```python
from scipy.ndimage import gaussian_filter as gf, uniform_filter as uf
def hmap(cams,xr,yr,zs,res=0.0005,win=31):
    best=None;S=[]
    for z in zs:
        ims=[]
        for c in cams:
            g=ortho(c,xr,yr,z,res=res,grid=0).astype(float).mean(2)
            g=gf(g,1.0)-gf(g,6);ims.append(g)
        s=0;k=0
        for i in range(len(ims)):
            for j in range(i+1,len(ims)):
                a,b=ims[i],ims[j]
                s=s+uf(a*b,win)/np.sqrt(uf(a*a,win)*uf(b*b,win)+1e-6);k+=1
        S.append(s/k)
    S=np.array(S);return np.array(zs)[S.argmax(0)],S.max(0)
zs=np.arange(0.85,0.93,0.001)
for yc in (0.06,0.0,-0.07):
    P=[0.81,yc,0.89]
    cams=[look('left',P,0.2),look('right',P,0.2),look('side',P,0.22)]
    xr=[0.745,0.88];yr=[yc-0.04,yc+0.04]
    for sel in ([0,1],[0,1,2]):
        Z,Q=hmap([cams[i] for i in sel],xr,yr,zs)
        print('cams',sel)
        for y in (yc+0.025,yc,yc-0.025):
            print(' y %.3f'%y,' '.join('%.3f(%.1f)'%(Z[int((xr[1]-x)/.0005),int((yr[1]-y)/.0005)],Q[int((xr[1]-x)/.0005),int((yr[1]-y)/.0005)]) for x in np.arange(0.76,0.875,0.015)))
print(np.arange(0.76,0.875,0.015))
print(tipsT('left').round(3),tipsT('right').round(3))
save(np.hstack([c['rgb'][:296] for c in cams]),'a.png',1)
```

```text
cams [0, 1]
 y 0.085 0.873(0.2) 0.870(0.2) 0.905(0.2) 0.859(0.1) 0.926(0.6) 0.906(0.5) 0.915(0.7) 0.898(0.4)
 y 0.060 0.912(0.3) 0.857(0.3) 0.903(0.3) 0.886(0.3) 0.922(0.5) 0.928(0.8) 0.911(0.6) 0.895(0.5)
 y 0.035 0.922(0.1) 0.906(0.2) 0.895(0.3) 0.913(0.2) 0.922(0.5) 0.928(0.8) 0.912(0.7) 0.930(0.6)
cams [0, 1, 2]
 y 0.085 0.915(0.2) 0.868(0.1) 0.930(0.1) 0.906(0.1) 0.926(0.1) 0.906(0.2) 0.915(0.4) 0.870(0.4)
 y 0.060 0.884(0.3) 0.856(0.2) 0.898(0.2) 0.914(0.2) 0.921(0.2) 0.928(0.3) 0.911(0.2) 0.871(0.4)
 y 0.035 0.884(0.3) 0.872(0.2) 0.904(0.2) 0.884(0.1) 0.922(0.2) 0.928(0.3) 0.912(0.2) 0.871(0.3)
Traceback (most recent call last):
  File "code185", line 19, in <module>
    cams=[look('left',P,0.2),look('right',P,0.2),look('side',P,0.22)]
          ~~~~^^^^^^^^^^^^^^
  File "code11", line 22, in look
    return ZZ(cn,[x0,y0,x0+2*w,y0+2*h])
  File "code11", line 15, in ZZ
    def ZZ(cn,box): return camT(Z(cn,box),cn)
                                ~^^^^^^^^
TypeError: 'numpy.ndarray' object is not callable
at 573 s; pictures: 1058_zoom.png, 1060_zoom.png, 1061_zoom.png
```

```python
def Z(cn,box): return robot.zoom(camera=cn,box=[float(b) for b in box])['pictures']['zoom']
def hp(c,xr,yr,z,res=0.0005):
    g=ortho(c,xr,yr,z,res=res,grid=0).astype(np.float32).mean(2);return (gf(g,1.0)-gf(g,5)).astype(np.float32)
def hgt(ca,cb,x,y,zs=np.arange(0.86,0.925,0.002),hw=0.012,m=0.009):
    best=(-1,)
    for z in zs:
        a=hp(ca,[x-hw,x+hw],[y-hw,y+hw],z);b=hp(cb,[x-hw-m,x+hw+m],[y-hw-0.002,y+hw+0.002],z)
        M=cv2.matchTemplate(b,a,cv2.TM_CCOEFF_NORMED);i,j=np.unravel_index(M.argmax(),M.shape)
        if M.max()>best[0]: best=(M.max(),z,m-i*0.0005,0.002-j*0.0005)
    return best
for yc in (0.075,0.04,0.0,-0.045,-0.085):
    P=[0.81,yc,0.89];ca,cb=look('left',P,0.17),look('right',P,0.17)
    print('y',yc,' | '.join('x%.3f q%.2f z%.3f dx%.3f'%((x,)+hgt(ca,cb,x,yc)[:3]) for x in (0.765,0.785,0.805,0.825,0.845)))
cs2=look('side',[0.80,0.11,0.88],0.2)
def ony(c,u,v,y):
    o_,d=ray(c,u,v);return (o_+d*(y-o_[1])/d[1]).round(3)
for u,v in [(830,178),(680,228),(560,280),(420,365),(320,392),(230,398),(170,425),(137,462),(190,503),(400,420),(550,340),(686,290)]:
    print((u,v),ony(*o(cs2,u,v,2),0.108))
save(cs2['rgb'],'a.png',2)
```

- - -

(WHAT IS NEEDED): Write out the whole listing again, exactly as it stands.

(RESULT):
```python
from scipy.ndimage import gaussian_filter as gf, uniform_filter as uf
def hmap(cams,xr,yr,zs,res=0.0005,win=31):
    best=None;S=[]
    for z in zs:
        ims=[]
        for c in cams:
            g=ortho(c,xr,yr,z,res=res,grid=0).astype(float).mean(2)
            g=gf(g,1.0)-gf(g,6);ims.append(g)
        s=0;k=0
        for i in range(len(ims)):
            for j in range(i+1,len(ims)):
                a,b=ims[i],ims[j]
                s=s+uf(a*b,win)/np.sqrt(uf(a*a,win)*uf(b*b,win)+1e-6);k+=1
        S.append(s/k)
    S=np.array(S);return np.array(zs)[S.argmax(0)],S.max(0)
zs=np.arange(0.85,0.93,0.001)
for yc in (0.06,0.0,-0.07):
    P=[0.81,yc,0.89]
    cams=[look('left',P,0.2),look('right',P,0.2),look('side',P,0.22)]
    xr=[0.745,0.88];yr=[yc-0.04,yc+0.04]
    for sel in ([0,1],[0,1,2]):
        Z,Q=hmap([cams[i] for i in sel],xr,yr,zs)
        print('cams',sel)
        for y in (yc+0.025,yc,yc-0.025):
            print(' y %.3f'%y,' '.join('%.3f(%.1f)'%(Z[int((xr[1]-x)/.0005),int((yr[1]-y)/.0005)],Q[int((xr[1]-x)/.0005),int((yr[1]-y)/.0005)]) for x in np.arange(0.76,0.875,0.015)))
print(np.arange(0.76,0.875,0.015))
print(tipsT('left').round(3),tipsT('right').round(3))
save(np.hstack([c['rgb'][:296] for c in cams]),'a.png',1)
```

```text
cams [0, 1]
 y 0.085 0.873(0.2) 0.870(0.2) 0.905(0.2) 0.859(0.1) 0.926(0.6) 0.906(0.5) 0.915(0.7) 0.898(0.4)
 y 0.060 0.912(0.3) 0.857(0.3) 0.903(0.3) 0.886(0.3) 0.922(0.5) 0.928(0.8) 0.911(0.6) 0.895(0.5)
 y 0.035 0.922(0.1) 0.906(0.2) 0.895(0.3) 0.913(0.2) 0.922(0.5) 0.928(0.8) 0.912(0.7) 0.930(0.6)
cams [0, 1, 2]
 y 0.085 0.915(0.2) 0.868(0.1) 0.930(0.1) 0.906(0.1) 0.926(0.1) 0.906(0.2) 0.915(0.4) 0.870(0.4)
 y 0.060 0.884(0.3) 0.856(0.2) 0.898(0.2) 0.914(0.2) 0.921(0.2) 0.928(0.3) 0.911(0.2) 0.871(0.4)
 y 0.035 0.884(0.3) 0.872(0.2) 0.904(0.2) 0.884(0.1) 0.922(0.2) 0.928(0.3) 0.912(0.2) 0.871(0.3)
Traceback (most recent call last):
  File "code185", line 19, in <module>
    cams=[look('left',P,0.2),look('right',P,0.2),look('side',P,0.22)]
          ~~~~^^^^^^^^^^^^^^
  File "code11", line 22, in look
    return ZZ(cn,[x0,y0,x0+2*w,y0+2*h])
  File "code11", line 15, in ZZ
    def ZZ(cn,box): return camT(Z(cn,box),cn)
                                ~^^^^^^^^
TypeError: 'numpy.ndarray' object is not callable
at 573 s; pictures: 1058_zoom.png, 1060_zoom.png, 1061_zoom.png
```

```python
def Z(cn,box): return robot.zoom(camera=cn,box=[float(b) for b in box])['pictures']['zoom']
def hp(c,xr,yr,z,res=0.0005):
    g=ortho(c,xr,yr,z,res=res,grid=0).astype(np.float32).mean(2);return (gf(g,1.0)-gf(g,5)).astype(np.float32)
def hgt(ca,cb,x,y,zs=np.arange(0.86,0.925,0.002),hw=0.012,m=0.009):
    best=(-1,)
    for z in zs:
        a=hp(ca,[x-hw,x+hw],[y-hw,y+hw],z);b=hp(cb,[x-hw-m,x+hw+m],[y-hw-0.002,y+hw+0.002],z)
        M=cv2.matchTemplate(b,a,cv2.TM_CCOEFF_NORMED);i,j=np.unravel_index(M.argmax(),M.shape)
        if M.max()>best[0]: best=(M.max(),z,m-i*0.0005,0.002-j*0.0005)
    return best
for yc in (0.075,0.04,0.0,-0.045,-0.085):
    P=[0.81,yc,0.89];ca,cb=look('left',P,0.17),look('right',P,0.17)
    print('y',yc,' | '.join('x%.3f q%.2f z%.3f dx%.3f'%((x,)+hgt(ca,cb,x,yc)[:3]) for x in (0.765,0.785,0.805,0.825,0.845)))
cs2=look('side',[0.80,0.11,0.88],0.2)
def ony(c,u,v,y):
    o_,d=ray(c,u,v);return (o_+d*(y-o_[1])/d[1]).round(3)
for u,v in [(830,178),(680,228),(560,280),(420,365),(320,392),(230,398),(170,425),(137,462),(190,503),(400,420),(550,340),(686,290)]:
    print((u,v),ony(*o(cs2,u,v,2),0.108))
save(cs2['rgb'],'a.png',2)
```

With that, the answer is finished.